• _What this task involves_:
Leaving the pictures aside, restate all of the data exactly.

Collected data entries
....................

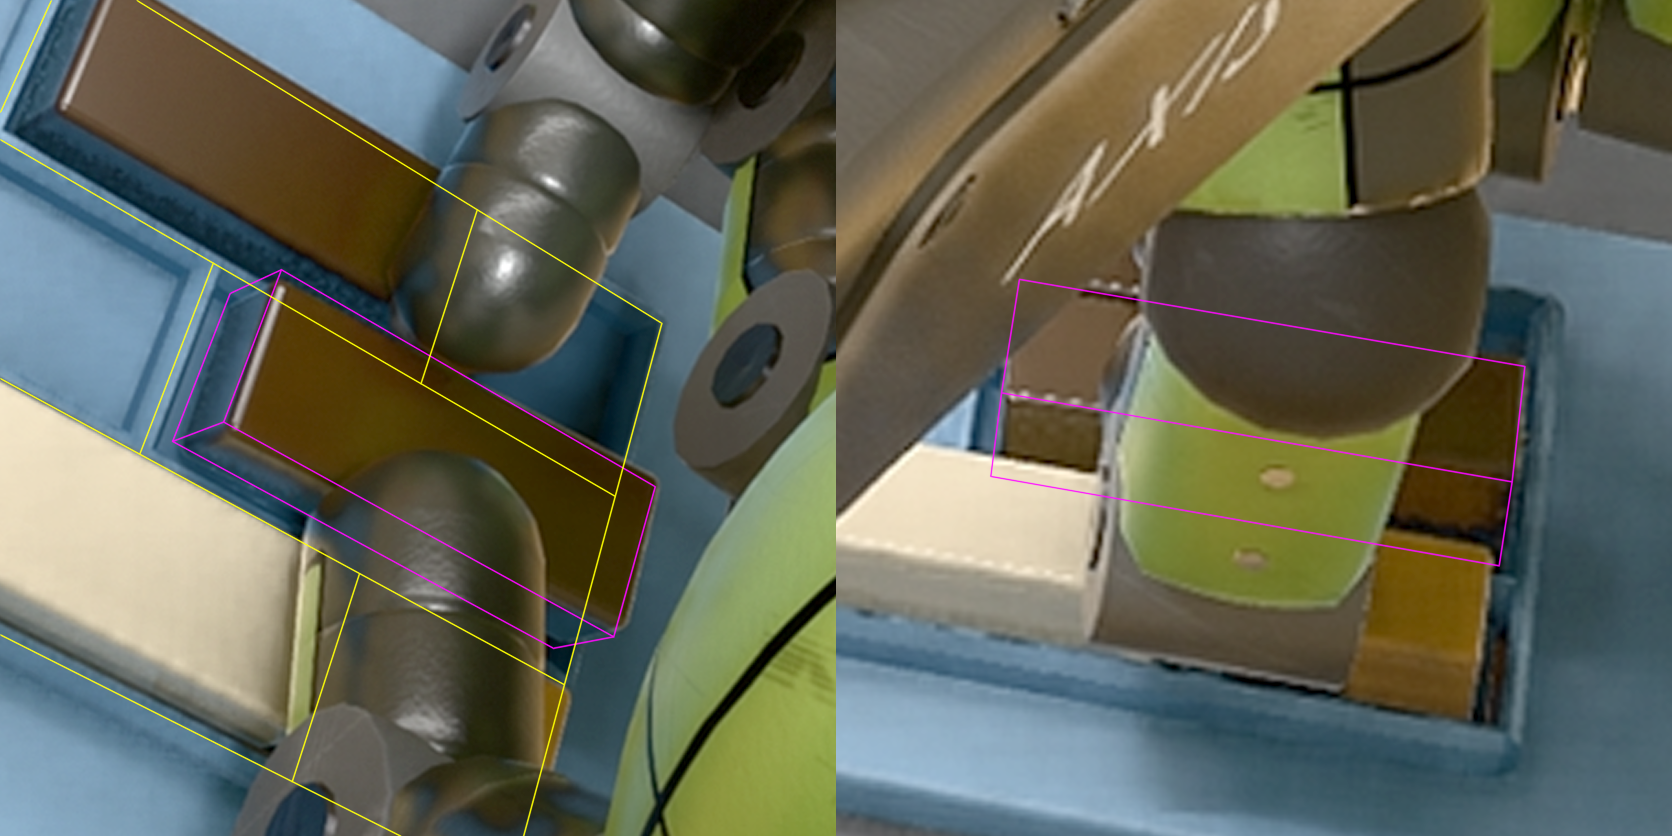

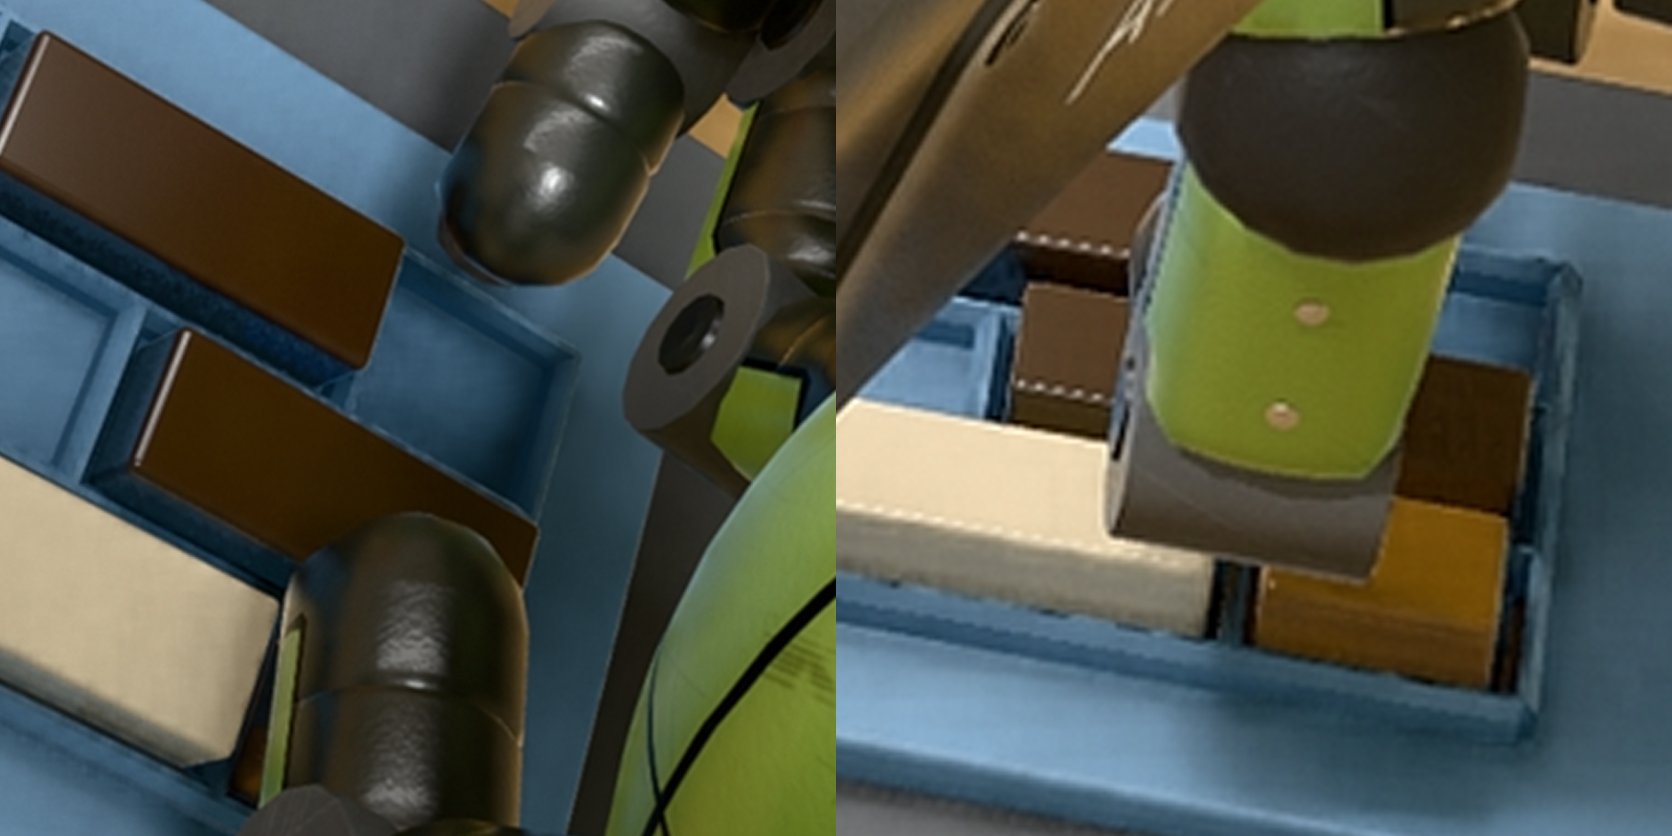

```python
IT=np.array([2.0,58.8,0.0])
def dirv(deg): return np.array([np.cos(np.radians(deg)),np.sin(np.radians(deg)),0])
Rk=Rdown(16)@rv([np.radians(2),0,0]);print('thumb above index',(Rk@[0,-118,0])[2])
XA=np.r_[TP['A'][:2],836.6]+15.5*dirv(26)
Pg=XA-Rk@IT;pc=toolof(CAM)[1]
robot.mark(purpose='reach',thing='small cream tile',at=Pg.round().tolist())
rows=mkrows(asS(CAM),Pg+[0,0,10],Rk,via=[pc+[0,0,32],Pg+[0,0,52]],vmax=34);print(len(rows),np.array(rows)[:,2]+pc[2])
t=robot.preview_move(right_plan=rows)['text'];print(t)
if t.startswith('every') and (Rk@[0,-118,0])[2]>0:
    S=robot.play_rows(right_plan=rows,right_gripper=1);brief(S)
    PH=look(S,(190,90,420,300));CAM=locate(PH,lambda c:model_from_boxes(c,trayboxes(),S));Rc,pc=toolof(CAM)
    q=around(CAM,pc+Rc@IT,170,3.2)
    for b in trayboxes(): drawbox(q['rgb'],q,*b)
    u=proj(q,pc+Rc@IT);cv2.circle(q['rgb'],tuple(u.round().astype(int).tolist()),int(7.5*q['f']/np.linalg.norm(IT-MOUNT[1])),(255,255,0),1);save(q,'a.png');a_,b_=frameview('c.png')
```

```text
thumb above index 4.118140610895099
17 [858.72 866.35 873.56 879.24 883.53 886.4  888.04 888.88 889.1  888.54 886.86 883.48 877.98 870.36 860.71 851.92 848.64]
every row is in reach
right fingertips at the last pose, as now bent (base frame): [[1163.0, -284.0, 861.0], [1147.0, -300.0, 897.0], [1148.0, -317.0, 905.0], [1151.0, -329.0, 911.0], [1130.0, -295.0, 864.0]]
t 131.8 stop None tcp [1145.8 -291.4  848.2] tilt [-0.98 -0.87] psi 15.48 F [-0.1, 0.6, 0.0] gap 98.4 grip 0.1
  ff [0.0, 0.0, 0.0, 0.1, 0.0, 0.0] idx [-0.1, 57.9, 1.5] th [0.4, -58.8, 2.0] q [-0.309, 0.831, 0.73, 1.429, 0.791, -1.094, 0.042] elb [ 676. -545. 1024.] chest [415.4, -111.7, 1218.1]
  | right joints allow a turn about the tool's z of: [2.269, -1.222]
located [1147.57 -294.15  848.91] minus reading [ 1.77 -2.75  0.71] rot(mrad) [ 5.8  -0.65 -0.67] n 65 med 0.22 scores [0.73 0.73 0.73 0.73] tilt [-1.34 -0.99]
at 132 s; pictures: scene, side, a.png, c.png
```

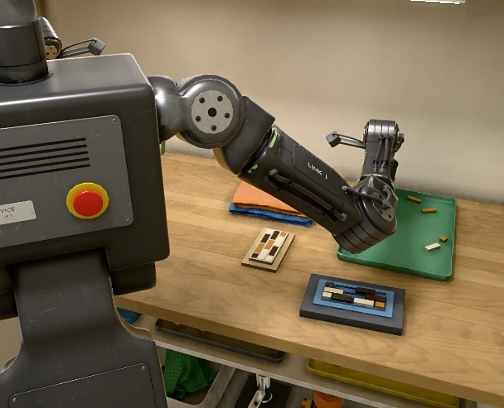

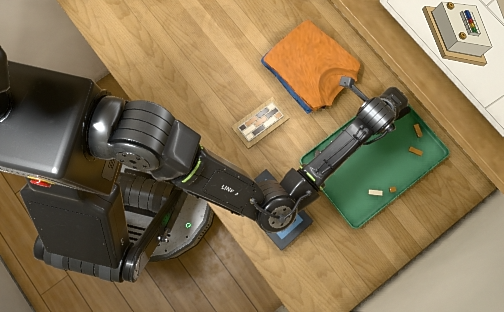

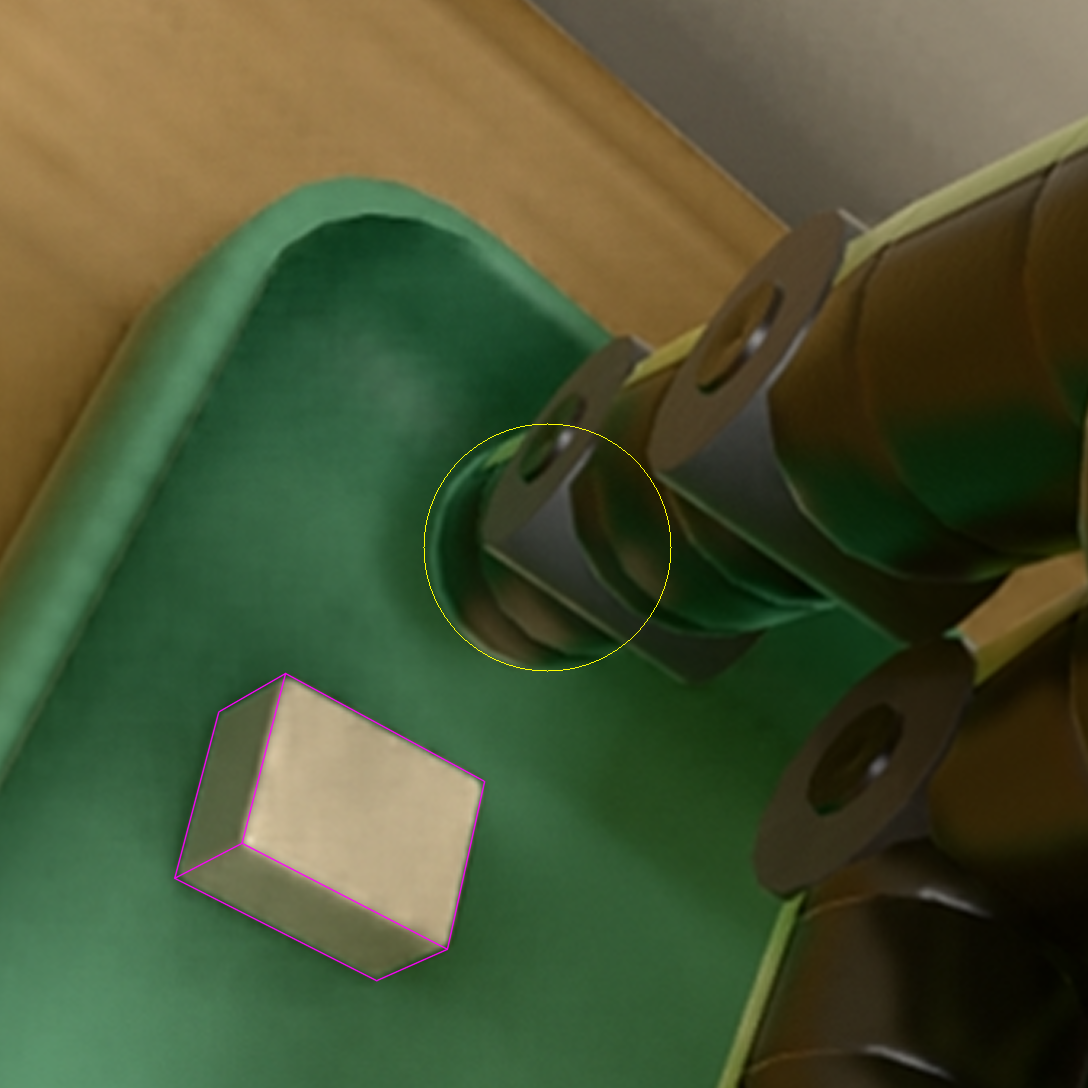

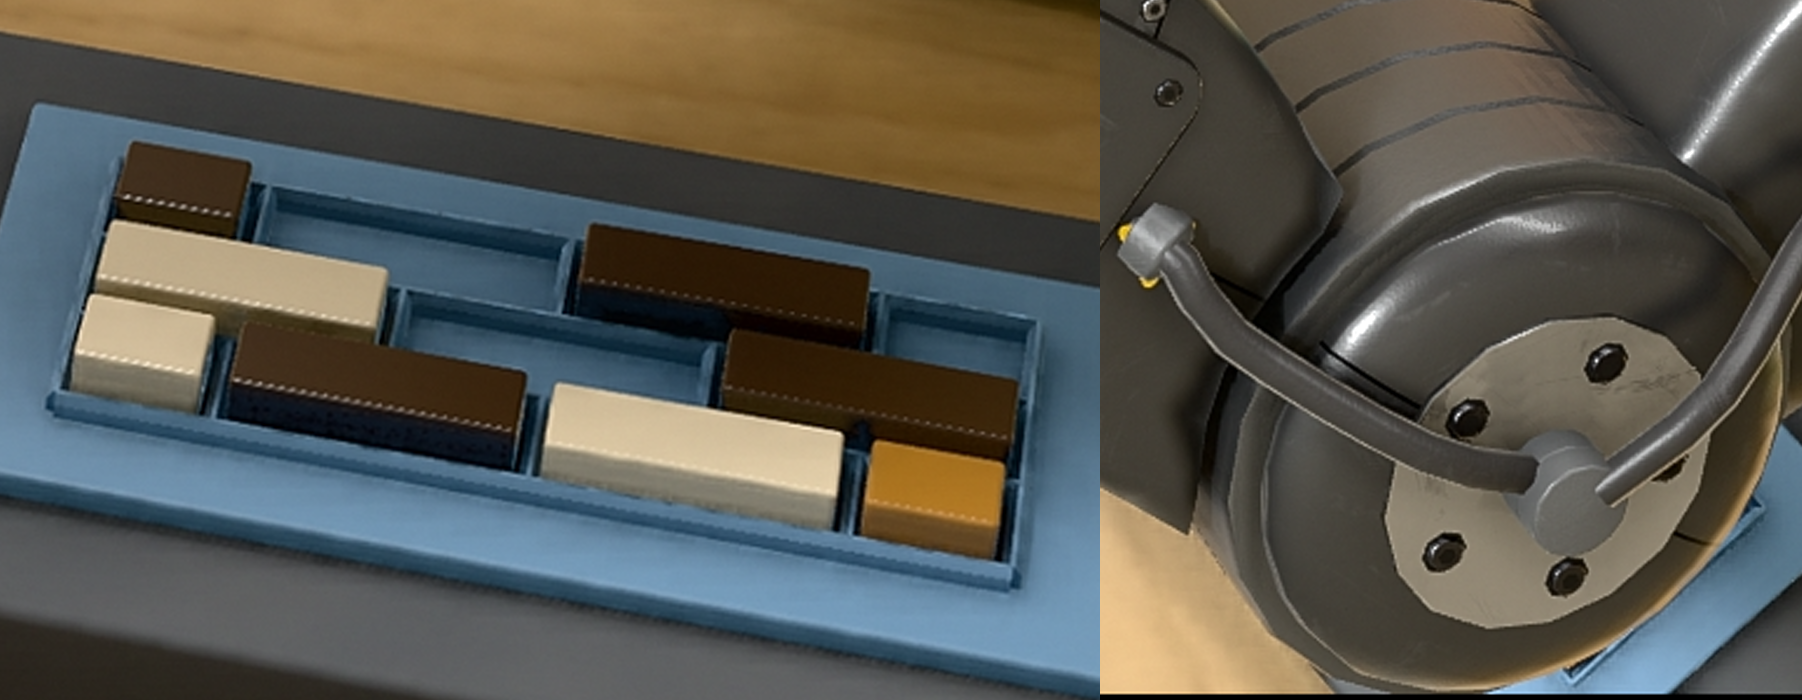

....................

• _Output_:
```python
IT=np.array([2.0,58.8,0.0])
def dirv(deg): return np.array([np.cos(np.radians(deg)),np.sin(np.radians(deg)),0])
Rk=Rdown(16)@rv([np.radians(2),0,0]);print('thumb above index',(Rk@[0,-118,0])[2])
XA=np.r_[TP['A'][:2],836.6]+15.5*dirv(26)
Pg=XA-Rk@IT;pc=toolof(CAM)[1]
robot.mark(purpose='reach',thing='small cream tile',at=Pg.round().tolist())
rows=mkrows(asS(CAM),Pg+[0,0,10],Rk,via=[pc+[0,0,32],Pg+[0,0,52]],vmax=34);print(len(rows),np.array(rows)[:,2]+pc[2])
t=robot.preview_move(right_plan=rows)['text'];print(t)
if t.startswith('every') and (Rk@[0,-118,0])[2]>0:
    S=robot.play_rows(right_plan=rows,right_gripper=1);brief(S)
    PH=look(S,(190,90,420,300));CAM=locate(PH,lambda c:model_from_boxes(c,trayboxes(),S));Rc,pc=toolof(CAM)
    q=around(CAM,pc+Rc@IT,170,3.2)
    for b in trayboxes(): drawbox(q['rgb'],q,*b)
    u=proj(q,pc+Rc@IT);cv2.circle(q['rgb'],tuple(u.round().astype(int).tolist()),int(7.5*q['f']/np.linalg.norm(IT-MOUNT[1])),(255,255,0),1);save(q,'a.png');a_,b_=frameview('c.png')
```

```text
thumb above index 4.118140610895099
17 [858.72 866.35 873.56 879.24 883.53 886.4  888.04 888.88 889.1  888.54 886.86 883.48 877.98 870.36 860.71 851.92 848.64]
every row is in reach
right fingertips at the last pose, as now bent (base frame): [[1163.0, -284.0, 861.0], [1147.0, -300.0, 897.0], [1148.0, -317.0, 905.0], [1151.0, -329.0, 911.0], [1130.0, -295.0, 864.0]]
t 131.8 stop None tcp [1145.8 -291.4  848.2] tilt [-0.98 -0.87] psi 15.48 F [-0.1, 0.6, 0.0] gap 98.4 grip 0.1
  ff [0.0, 0.0, 0.0, 0.1, 0.0, 0.0] idx [-0.1, 57.9, 1.5] th [0.4, -58.8, 2.0] q [-0.309, 0.831, 0.73, 1.429, 0.791, -1.094, 0.042] elb [ 676. -545. 1024.] chest [415.4, -111.7, 1218.1]
  | right joints allow a turn about the tool's z of: [2.269, -1.222]
located [1147.57 -294.15  848.91] minus reading [ 1.77 -2.75  0.71] rot(mrad) [ 5.8  -0.65 -0.67] n 65 med 0.22 scores [0.73 0.73 0.73 0.73] tilt [-1.34 -0.99]
at 132 s; pictures: scene, side, a.png, c.png
```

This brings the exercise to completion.